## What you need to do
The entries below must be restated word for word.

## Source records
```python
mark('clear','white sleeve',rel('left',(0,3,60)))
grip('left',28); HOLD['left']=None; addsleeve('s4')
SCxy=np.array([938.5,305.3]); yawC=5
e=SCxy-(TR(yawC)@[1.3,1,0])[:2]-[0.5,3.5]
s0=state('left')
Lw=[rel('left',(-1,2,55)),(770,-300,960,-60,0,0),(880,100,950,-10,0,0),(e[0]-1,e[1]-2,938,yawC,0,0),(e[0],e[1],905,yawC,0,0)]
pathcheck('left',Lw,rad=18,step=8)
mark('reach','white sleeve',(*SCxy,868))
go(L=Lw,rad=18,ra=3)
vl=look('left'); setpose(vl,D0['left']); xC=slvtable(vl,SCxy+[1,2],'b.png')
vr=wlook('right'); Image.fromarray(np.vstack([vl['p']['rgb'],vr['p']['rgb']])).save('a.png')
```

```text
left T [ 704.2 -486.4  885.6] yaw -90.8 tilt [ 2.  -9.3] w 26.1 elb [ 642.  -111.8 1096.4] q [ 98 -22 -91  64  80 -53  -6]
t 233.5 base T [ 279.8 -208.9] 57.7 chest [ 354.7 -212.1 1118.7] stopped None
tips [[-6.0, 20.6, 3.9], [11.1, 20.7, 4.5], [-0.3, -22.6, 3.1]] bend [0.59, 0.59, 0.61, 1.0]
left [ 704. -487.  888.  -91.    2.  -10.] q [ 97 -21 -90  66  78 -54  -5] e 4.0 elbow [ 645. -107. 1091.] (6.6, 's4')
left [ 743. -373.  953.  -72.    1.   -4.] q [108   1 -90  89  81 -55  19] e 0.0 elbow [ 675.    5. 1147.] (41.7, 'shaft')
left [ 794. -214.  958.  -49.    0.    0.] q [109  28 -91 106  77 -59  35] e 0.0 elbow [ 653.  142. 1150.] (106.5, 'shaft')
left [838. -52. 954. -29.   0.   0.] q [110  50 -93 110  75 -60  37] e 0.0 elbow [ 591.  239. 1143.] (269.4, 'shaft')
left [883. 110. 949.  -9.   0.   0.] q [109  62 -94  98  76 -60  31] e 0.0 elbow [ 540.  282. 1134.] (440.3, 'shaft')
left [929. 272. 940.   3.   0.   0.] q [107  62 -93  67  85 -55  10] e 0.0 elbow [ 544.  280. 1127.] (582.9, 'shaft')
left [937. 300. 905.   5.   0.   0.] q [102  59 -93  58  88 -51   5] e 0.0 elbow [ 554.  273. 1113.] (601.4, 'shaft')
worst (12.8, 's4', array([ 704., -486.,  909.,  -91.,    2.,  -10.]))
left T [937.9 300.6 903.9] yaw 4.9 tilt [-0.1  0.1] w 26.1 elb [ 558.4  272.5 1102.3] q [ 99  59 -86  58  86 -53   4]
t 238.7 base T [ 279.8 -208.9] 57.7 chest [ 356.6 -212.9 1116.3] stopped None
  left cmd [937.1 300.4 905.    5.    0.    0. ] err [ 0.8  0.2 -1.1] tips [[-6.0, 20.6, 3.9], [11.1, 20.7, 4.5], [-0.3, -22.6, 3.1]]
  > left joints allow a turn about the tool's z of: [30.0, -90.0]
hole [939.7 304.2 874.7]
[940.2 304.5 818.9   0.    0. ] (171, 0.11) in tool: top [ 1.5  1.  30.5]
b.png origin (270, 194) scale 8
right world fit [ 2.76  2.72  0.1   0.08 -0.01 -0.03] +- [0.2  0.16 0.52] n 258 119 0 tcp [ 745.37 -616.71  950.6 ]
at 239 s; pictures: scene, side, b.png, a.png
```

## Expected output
```python
mark('clear','white sleeve',rel('left',(0,3,60)))
grip('left',28); HOLD['left']=None; addsleeve('s4')
SCxy=np.array([938.5,305.3]); yawC=5
e=SCxy-(TR(yawC)@[1.3,1,0])[:2]-[0.5,3.5]
s0=state('left')
Lw=[rel('left',(-1,2,55)),(770,-300,960,-60,0,0),(880,100,950,-10,0,0),(e[0]-1,e[1]-2,938,yawC,0,0),(e[0],e[1],905,yawC,0,0)]
pathcheck('left',Lw,rad=18,step=8)
mark('reach','white sleeve',(*SCxy,868))
go(L=Lw,rad=18,ra=3)
vl=look('left'); setpose(vl,D0['left']); xC=slvtable(vl,SCxy+[1,2],'b.png')
vr=wlook('right'); Image.fromarray(np.vstack([vl['p']['rgb'],vr['p']['rgb']])).save('a.png')
```

```text
left T [ 704.2 -486.4  885.6] yaw -90.8 tilt [ 2.  -9.3] w 26.1 elb [ 642.  -111.8 1096.4] q [ 98 -22 -91  64  80 -53  -6]
t 233.5 base T [ 279.8 -208.9] 57.7 chest [ 354.7 -212.1 1118.7] stopped None
tips [[-6.0, 20.6, 3.9], [11.1, 20.7, 4.5], [-0.3, -22.6, 3.1]] bend [0.59, 0.59, 0.61, 1.0]
left [ 704. -487.  888.  -91.    2.  -10.] q [ 97 -21 -90  66  78 -54  -5] e 4.0 elbow [ 645. -107. 1091.] (6.6, 's4')
left [ 743. -373.  953.  -72.    1.   -4.] q [108   1 -90  89  81 -55  19] e 0.0 elbow [ 675.    5. 1147.] (41.7, 'shaft')
left [ 794. -214.  958.  -49.    0.    0.] q [109  28 -91 106  77 -59  35] e 0.0 elbow [ 653.  142. 1150.] (106.5, 'shaft')
left [838. -52. 954. -29.   0.   0.] q [110  50 -93 110  75 -60  37] e 0.0 elbow [ 591.  239. 1143.] (269.4, 'shaft')
left [883. 110. 949.  -9.   0.   0.] q [109  62 -94  98  76 -60  31] e 0.0 elbow [ 540.  282. 1134.] (440.3, 'shaft')
left [929. 272. 940.   3.   0.   0.] q [107  62 -93  67  85 -55  10] e 0.0 elbow [ 544.  280. 1127.] (582.9, 'shaft')
left [937. 300. 905.   5.   0.   0.] q [102  59 -93  58  88 -51   5] e 0.0 elbow [ 554.  273. 1113.] (601.4, 'shaft')
worst (12.8, 's4', array([ 704., -486.,  909.,  -91.,    2.,  -10.]))
left T [937.9 300.6 903.9] yaw 4.9 tilt [-0.1  0.1] w 26.1 elb [ 558.4  272.5 1102.3] q [ 99  59 -86  58  86 -53   4]
t 238.7 base T [ 279.8 -208.9] 57.7 chest [ 356.6 -212.9 1116.3] stopped None
  left cmd [937.1 300.4 905.    5.    0.    0. ] err [ 0.8  0.2 -1.1] tips [[-6.0, 20.6, 3.9], [11.1, 20.7, 4.5], [-0.3, -22.6, 3.1]]
  > left joints allow a turn about the tool's z of: [30.0, -90.0]
hole [939.7 304.2 874.7]
[940.2 304.5 818.9   0.    0. ] (171, 0.11) in tool: top [ 1.5  1.  30.5]
b.png origin (270, 194) scale 8
right world fit [ 2.76  2.72  0.1   0.08 -0.01 -0.03] +- [0.2  0.16 0.52] n 258 119 0 tcp [ 745.37 -616.71  950.6 ]
at 239 s; pictures: scene, side, b.png, a.png
```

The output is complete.